Ya os he hablado de mis calcetines de día, pero no todavía de mis calcetines de noche.
Si los de día son un punto de rebelión personal, los de noche son, cómo decirlo, para reconciliarme con el mundo.
Generalmente soy friolera y los periféricos – nariz, culo, pies, manos – siempre están unos grados por debajo de lo que sería aconsejable. Un poco mejor, aunque fresquillas, las orejas. No sólo me lo parece a mí, también se lo parece a los que tengo más cerca.

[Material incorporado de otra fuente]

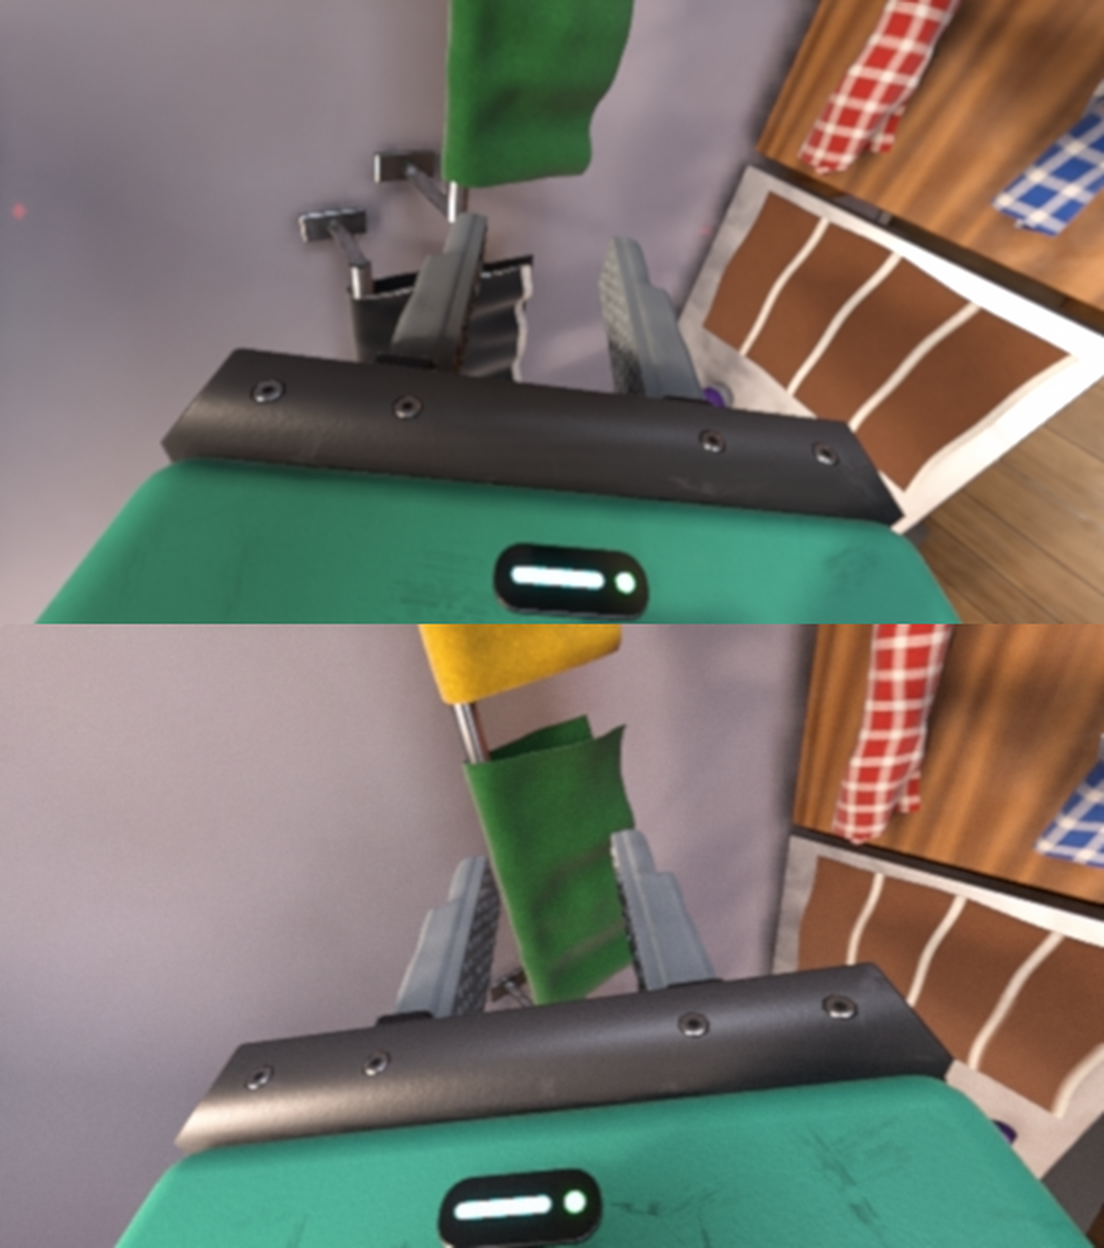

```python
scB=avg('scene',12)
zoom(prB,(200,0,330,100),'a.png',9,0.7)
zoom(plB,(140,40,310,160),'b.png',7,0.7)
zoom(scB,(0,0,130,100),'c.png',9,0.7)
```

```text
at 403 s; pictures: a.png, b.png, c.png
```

Para vestirme utilizo capas como las cebollas. El momento de irme a la cama no es una excepción y lo que no perdono son unos buenos calcetines que me calienten los pies. Sin los pies a temperatura no puedo dormir ni pensar en nada más que en el frío que tengo en ellos. Cosas de mujeres, dirán algunos. Puede que sí.
Mis calcetines de noche puede que no sean glamurosos. Son gorditos, con trocitos de silicona antideslizante en las plantas por si me levanto, no muy altos de pierna para que no carguen demasiado. Imprescindibles.
Cuando ya estoy en la cama y cierro los ojos el día entero pasa por delante de mí y veo las cosas que he hecho bien, las que me gustaría haber hecho de otra manera, las que he dejado de hacer, las puntas de nerviosismo o de mal humor que me debería haber ahorrado a mí y a los que me acompañan… y soy consciente de mi cuerpo, de dónde se han colocado esos nervios y esas quejas, de las manos que no quieren quedarse quietas, del tronco extendido, de las piernas, de los pies que se van calentando y cómo con ellos el resto del cuerpo va entrando en calor. Me gusta taparme hasta la nariz, a veces sumergirme entera bajo las sábanas y sentir cómo la temperatura va haciéndose más agradable y me voy adormeciendo. Y de repente ¡plas!, ya me he dormido.